Trois autres commissions parlementaires vont rendre un avis sur le projet. Avec là encore un net portage de la droite du Parlement européen.

Ivars Ijabs (PE)

IMCO. Le libéral Letton Ivars Ijabs (LA/Renew) est rapporteur pour la commission marché intérieur. Son projet de rapport, daté du 19 décembre, doit être examiné fin janvier et son adoption est prévue fin mars. La commission IMCO (marché intérieur) obtient le statut de commission associée selon l'article 57, avec un "+" pour l'exclusivité d'examen de certains articles. Lire son opinion : [Actualité] EDIRPA : la commission IMCO favorable à une ouverture aux pays tiers

Assistants : Karlis Ralfs Lapins, Peteris Vinkelis.

Karlo Ressler (PE)

BUDG. Le Croate Karlo Ressler (HDZ), du PPE, pour la commission Budgets. Un jeune rapporteur déjà chevronné sur les questions budgétaires, pour son premier mandat (il était tête de liste du HDZ pour les Européennes de 2019). Ancien assistant parlementaire de l'actuel premier ministre Andrej Plenkovic, il a également été son conseiller pour les questions juridiques et politiques. Diplômé de la faculté de droit de de Zagreb.

Assistants : Leon Leskovec, Ivona Lukac, Tomislav Teski.

Monika Hohlmeier (PE)
Monika Hohlmeier (PE)

CONT. La présidente de la commission Contrôle budgétaire, l'Allemande Monika Hohlmeier (CSU), également du PPE, a la main.

Née à Münich, elle a baigné toute petite dans la politique puisque son père n'est autre que Franz Josef Strauss, un des fondateurs, en 1946, du parti bavarois de la droite allemande (CSU), ayant servi dans la défense anti-aérienne durant la guerre, et qui sera ministre de la Défense sous Konrad Adenauer.

Elle a commencé très tôt sa carrière politique, entrant dès 16 ans à la CSU. Elle exerce aujourd'hui son quatrième mandat au Parlement européen. Expérimentée, excellente connaisseuse des questions budgétaires, c'est aussi une redoutée pourfendrice de toutes les fraudes et gaspillages financiers (elle a été membre ainsi de la commission spéciale sur la crise financière grecque). Gare à celui ou celle qui n'arrive pas bien à justifier l'emploi de l'argent européen.

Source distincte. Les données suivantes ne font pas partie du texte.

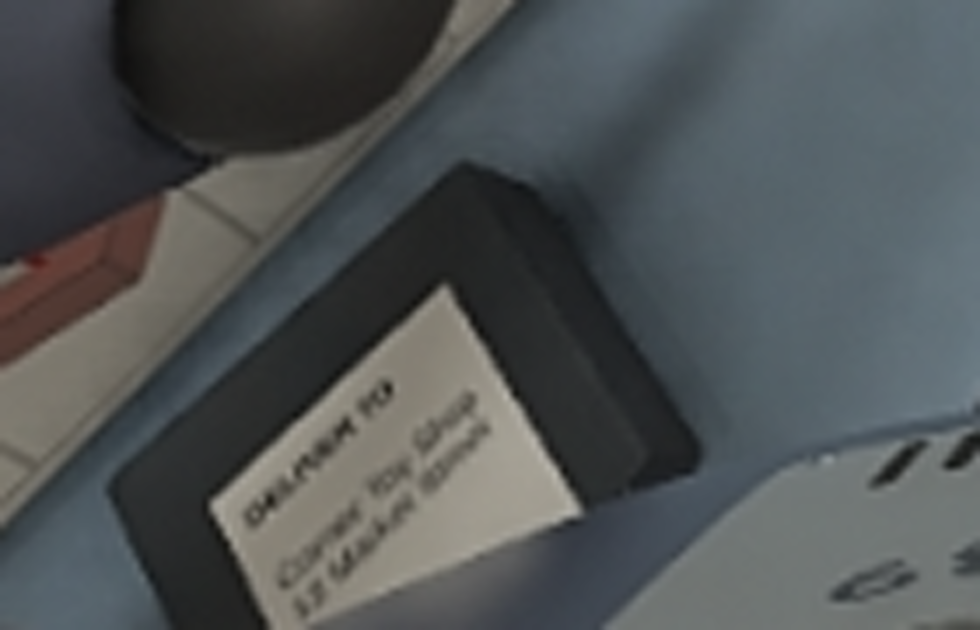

Assistants : Tara Joanne Baynes, Annkatrin Mies, Patrick Sandmann, Katharina Christine Schlenker.

(Emmanuelle Stroesser, avec NGV)


Calendrier parlementaire

Après le premier projet d'avis rendu par le rapporteur IMCO rendu le 14 décembre (Lire : [Actualité] EDIRPA : la commission IMCO favorable à une ouverture aux pays tiers), le coup d'envoi est lancé pour l'examen parlementaire. Un calendrier fixé d’un commun accord entre les rapporteurs de la commission ITRE (J. Krasnodebski) et la sous-commission SEDE (M. Gahler). Voici les premières dates connues.

— 23/24 janvier 2023. Présentation du projet d'avis en IMCO ;

— 8 février 2023 midi. Date limite pour le dépôt des amendements ITRE/SEDE ;

— 20 mars 2023. Examen des amendements en commission conjointe ITRE/SEDE ;

— 27/28 mars 2023. Adoption de l'avis en IMCO ;

— 24/25 avril 2023. Adoption du rapport conjoint ITRE/SEDE.